To see that there is no failure of tact in seating guests should be the next process of amalgamation. To get the best results a great deal of care should be bestowed upon the mixture of this human salad. Guests should be seated in such a way that neighbors at table will interest each other; a brilliant guest should be placed where he may at least snatch crumbs of intellectual comfort if his near companions, tho talkative, are not conversationalists of the highest order; the loquacious guest should be put next to the usually taciturn, provided he is one who can be roused to conversation when thrown with talkable people. Otherwise one of the hosts should devote himself to the business of promoting talk with the uncommunicative but no less interesting person.
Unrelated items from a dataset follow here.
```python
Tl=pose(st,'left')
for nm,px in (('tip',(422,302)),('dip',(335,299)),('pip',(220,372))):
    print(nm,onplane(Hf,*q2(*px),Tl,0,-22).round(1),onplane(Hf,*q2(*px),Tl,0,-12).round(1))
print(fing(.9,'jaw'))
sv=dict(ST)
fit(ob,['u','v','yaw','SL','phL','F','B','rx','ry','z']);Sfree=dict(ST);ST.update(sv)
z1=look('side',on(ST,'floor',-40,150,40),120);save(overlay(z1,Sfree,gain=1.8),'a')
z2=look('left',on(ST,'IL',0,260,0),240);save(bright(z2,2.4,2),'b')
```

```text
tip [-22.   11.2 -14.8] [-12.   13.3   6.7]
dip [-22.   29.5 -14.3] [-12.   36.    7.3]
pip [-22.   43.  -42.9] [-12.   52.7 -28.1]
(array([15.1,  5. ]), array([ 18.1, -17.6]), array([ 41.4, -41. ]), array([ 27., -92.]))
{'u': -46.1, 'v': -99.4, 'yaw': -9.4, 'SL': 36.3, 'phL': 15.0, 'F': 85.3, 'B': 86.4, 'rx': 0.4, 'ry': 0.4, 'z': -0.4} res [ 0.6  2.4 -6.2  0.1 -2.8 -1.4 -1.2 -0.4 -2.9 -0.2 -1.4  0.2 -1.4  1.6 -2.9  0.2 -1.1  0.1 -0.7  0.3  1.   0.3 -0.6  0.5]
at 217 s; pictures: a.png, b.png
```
A wise hostess will consider this matter of seating guests in connection with selecting and inviting them. It is, therefore, one of the subordinate and purely mechanical processes of the real art of amalgamation.

If hosts forget nothing that will tempt a guest to his comfort, they will remember above all the quarter of an hour before dinner, and will begin the actual conquest of amalgamation while their friends are assembling. By animation and cordiality they will put congenial guests in conversation with each other, and will bring forth their mines of things old and new, coining the ore into various sums, large and small, as may be needed.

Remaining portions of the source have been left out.